I believe that we may have to wait a bit longer for clarity. Opposition not just by the Democrat Party, and their covertly supported street protest group of Siam Samakhi and the now quite isolated People’s Alliance for Democracy, but also by the overwhelming majority of the Red Shirts themselves may still unsettle the amnesty option.

And while a showing of 30,000 supporters may sound small, one still has to consider that for Red Shirts the journey to Cambodia involved considerable expense and effort. The majority of the Red Shirts I spoke with there were not his supporters from the economically disadvantaged rural areas or urban labour districts, but people that had the means to travel.
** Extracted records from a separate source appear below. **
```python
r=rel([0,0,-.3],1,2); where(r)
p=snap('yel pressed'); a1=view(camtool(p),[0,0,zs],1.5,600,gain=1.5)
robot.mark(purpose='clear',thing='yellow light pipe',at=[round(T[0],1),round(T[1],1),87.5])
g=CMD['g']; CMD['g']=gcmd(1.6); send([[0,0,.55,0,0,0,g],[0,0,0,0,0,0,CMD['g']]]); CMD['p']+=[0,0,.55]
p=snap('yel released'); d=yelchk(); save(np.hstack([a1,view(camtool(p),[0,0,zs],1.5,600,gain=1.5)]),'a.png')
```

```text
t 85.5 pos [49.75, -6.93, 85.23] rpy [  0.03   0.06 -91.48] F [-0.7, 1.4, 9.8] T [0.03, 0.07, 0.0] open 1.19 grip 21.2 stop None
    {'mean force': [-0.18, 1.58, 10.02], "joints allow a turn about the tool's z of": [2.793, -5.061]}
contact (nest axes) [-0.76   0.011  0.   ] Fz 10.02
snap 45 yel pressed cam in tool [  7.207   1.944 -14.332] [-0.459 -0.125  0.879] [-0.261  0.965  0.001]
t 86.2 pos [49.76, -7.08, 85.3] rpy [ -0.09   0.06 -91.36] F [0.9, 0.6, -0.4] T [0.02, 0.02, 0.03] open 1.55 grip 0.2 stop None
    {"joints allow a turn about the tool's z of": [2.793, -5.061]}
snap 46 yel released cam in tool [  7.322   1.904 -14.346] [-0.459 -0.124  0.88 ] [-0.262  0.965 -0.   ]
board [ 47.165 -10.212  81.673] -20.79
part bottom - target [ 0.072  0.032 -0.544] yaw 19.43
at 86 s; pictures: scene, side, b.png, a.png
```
The numbers of Red Shirts not able to travel to Cambodia watching the event over the Red Shirt channel Asia Update would have been considerable as well.

When my interview with him was finished Thaksin had lunch once again at the restaurant. When he finished his lunch he went around the tables of the Red Shirts seated inside and in the outside area under tents. The security was much more low-key than the previous day, and very few journalists were still there, making it much easier for me to take pictures. The Red Shirts were asked to remain seated when Thaksin come passed, and told that he would pose with every table. He walked up, people hugged him, and he hugged the people, and went then to the next table. He took almost two hours doing this.

I then went back to my guesthouse for a much needed rest. The following day I returned to Bangkok. At the Poipet border a family of Red Shirts offered me a ride, which I gladly accepted as I feared difficulties getting transport to Bangkok as it was the end of the Songkran holidays.